The partisan political divide morphed into a chasm again this week as the House of Representatives Judiciary Committee convened to grill Attorney General Michael Mukasey for the first time since his confirmation hearings.
The ostensible objective of the hearing was “oversight.” But one has to wonder what, if anything, our elected representatives learned that everyone didn’t already know.
If there was a big winner in this all-too-familiar tableau, it was the audience, which got to enjoy some of America’s best Kabuki Theater.
The Democrats on the panel, under the velvet-voiced chairmanship of the patrician John Conyers of Michigan, clearly smelled blood in the water. Their menu was a litany of allegedly penetrating questions whose answers were totally predictable.
These covered such issues as whether the AG would open a criminal investigation of the CIA’s use of waterboarding, whether he thought waterboarding constituted torture, whether he would prosecute Bush’s chief of staff, Joshua Bolten, and former White House counsel Harriet Miers, for failing to show up in response to a congressional contempt citation, whether the telecom companies involved in the FISA controversy should receive retroactive immunity from prosecution for helping the government to snoop on American citizens, whether he thought the CIA destroyed their interrogation tapes simply to protect the spooks from prosecution – and lots more fun subjects.
Our elected representatives put on their most serious faces and asked their questions with just the right combination of gravitas and passion.
The AG, soft-spoken and seemingly unflappable, answered with his own mix of legalese and gravitas – at least a welcome change from the bumbling, confused and disingenuous ramblings of his predecessor, Alberto Gonzales.
But his answers were as predictable as the questions he was answering.
Take, for example, his response to the question of opening a criminal investigation into the CIA’s use of waterboarding.
No, he would not open such an investigation because a memorandum prepared at the time by the Department of Justice’s Office of Legal Counsel concluded that the practice was legal. An investigation would place the DOJ in the position of investigating procedures it had found to be lawful.
What was never asked: If the DOJ found waterboarding “legal at that time,” why was it stricken from the CIA’s menu of “enhanced interrogation” techniques? And if waterboarding become un-legal at some point, why and when?
And, no he would not let congress see the OLC memorandum because (a) it was classified and (b) it was covered by executive privilege.

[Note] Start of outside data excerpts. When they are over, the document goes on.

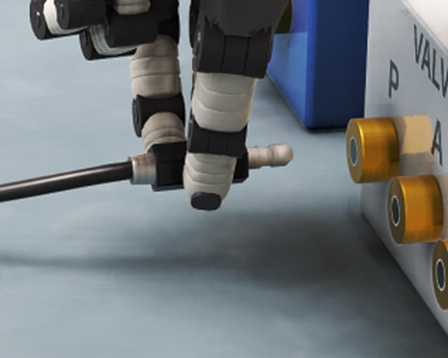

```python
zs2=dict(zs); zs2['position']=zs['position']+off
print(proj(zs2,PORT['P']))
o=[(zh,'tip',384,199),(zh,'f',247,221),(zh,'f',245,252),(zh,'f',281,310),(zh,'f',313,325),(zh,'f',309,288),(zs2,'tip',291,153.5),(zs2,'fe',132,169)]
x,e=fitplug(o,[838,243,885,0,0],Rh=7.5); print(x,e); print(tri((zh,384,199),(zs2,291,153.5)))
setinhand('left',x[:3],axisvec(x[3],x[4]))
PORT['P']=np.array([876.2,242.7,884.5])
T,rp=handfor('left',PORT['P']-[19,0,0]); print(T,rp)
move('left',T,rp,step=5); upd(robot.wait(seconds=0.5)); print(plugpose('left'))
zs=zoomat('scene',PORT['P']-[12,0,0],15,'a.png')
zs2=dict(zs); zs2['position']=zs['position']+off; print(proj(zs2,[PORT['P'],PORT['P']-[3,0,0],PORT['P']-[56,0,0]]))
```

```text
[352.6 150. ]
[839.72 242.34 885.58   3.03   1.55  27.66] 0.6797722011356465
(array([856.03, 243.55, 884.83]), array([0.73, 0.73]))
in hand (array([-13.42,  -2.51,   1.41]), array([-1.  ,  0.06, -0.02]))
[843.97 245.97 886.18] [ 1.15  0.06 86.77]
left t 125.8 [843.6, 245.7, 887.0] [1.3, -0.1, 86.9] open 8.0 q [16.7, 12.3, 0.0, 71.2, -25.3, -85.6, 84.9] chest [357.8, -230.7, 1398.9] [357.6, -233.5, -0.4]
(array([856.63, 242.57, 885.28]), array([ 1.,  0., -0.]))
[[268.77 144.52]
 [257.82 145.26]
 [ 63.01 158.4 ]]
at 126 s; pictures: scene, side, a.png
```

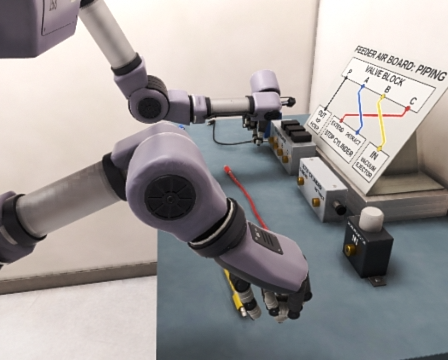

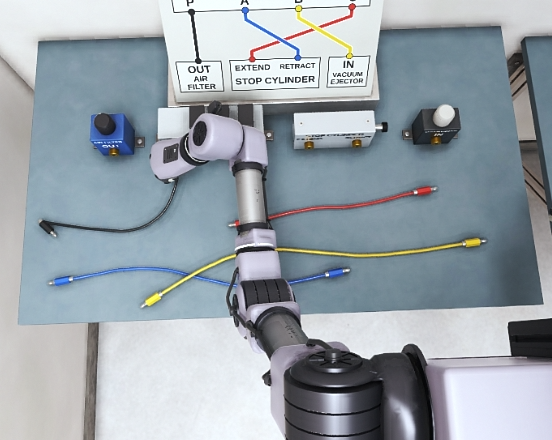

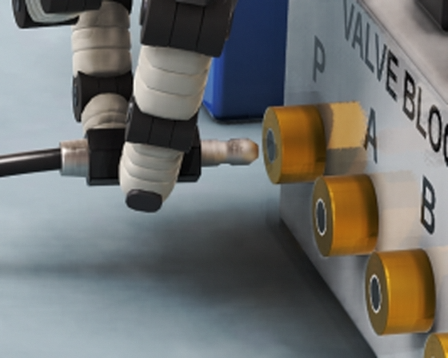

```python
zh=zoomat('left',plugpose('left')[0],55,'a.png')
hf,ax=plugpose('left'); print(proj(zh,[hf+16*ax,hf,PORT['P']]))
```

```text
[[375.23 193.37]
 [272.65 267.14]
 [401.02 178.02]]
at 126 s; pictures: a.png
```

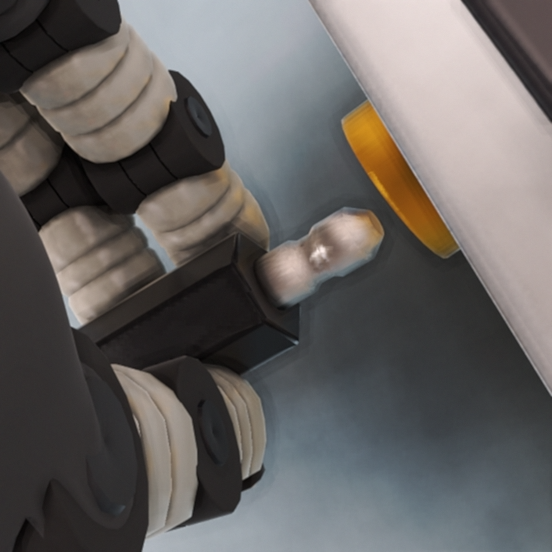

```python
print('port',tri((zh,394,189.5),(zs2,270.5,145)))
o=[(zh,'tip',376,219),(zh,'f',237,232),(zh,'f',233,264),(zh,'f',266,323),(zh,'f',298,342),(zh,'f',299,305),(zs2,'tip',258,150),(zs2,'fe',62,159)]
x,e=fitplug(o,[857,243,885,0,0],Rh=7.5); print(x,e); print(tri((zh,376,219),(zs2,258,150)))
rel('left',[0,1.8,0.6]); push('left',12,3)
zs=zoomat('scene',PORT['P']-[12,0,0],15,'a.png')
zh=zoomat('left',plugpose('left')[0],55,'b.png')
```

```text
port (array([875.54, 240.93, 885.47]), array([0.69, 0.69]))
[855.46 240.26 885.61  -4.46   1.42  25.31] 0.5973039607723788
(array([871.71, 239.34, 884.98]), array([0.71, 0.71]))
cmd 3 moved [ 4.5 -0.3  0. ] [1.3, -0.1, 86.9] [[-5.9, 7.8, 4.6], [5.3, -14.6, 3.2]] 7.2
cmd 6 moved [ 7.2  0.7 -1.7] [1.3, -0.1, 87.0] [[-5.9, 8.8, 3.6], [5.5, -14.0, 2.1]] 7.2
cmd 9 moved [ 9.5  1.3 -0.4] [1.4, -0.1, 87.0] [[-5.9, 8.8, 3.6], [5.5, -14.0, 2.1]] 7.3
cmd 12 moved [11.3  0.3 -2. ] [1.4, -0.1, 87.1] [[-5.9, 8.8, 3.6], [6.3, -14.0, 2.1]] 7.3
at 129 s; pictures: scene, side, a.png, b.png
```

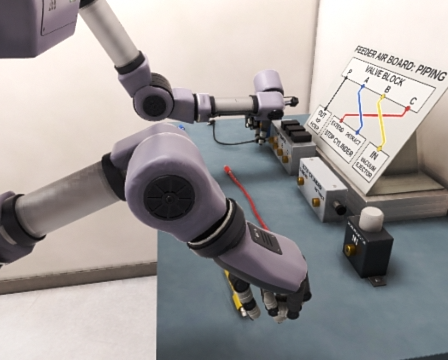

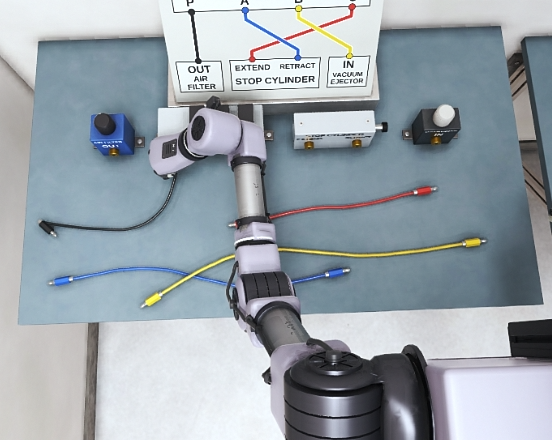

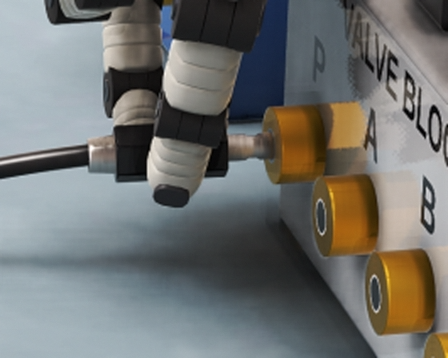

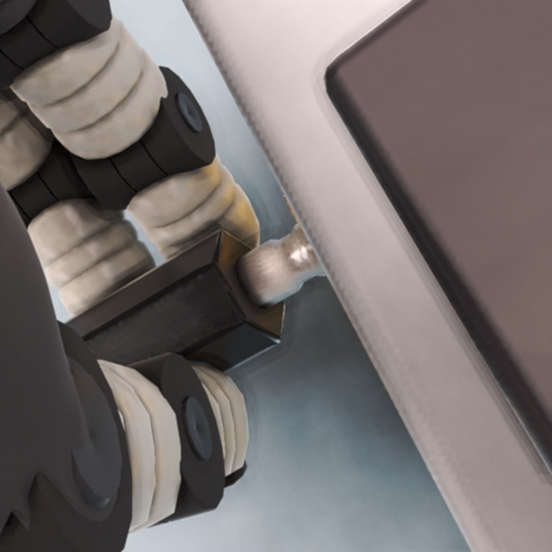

And yet again, no, he would not prosecute Bolten and Miers because the president has the authority to instruct his senior aides not to comply with congressional subpoenas or contempt citations. It was a “separation of powers” issue, he said.
Mukasey then addressed the Foreign Intelligence Surveillance Act (FISA). He urged Congress to reauthorize the expiring law, including granting retroactive immunity to the private telecom companies who cooperated with the government to intercept, without warrants, telephone calls and emails the Administration believed involved terrorists.
The AG said the companies participated at the government’s request and believed their efforts to be “necessary and lawful.” Makes you wonder about Constitutional education of the army of lawyers who work for these telecom giants!
Maybe these corporate law types didn’t know that FISA requires the government to obtain warrants from its own special and highly secretive court before intercepting phone calls or emails involving Americans. That’s odd, because any first-year law student could tell you this requirement is based on the Fourth Amendment of the U.S. Constitution, which forbids unlawful searches and seizures.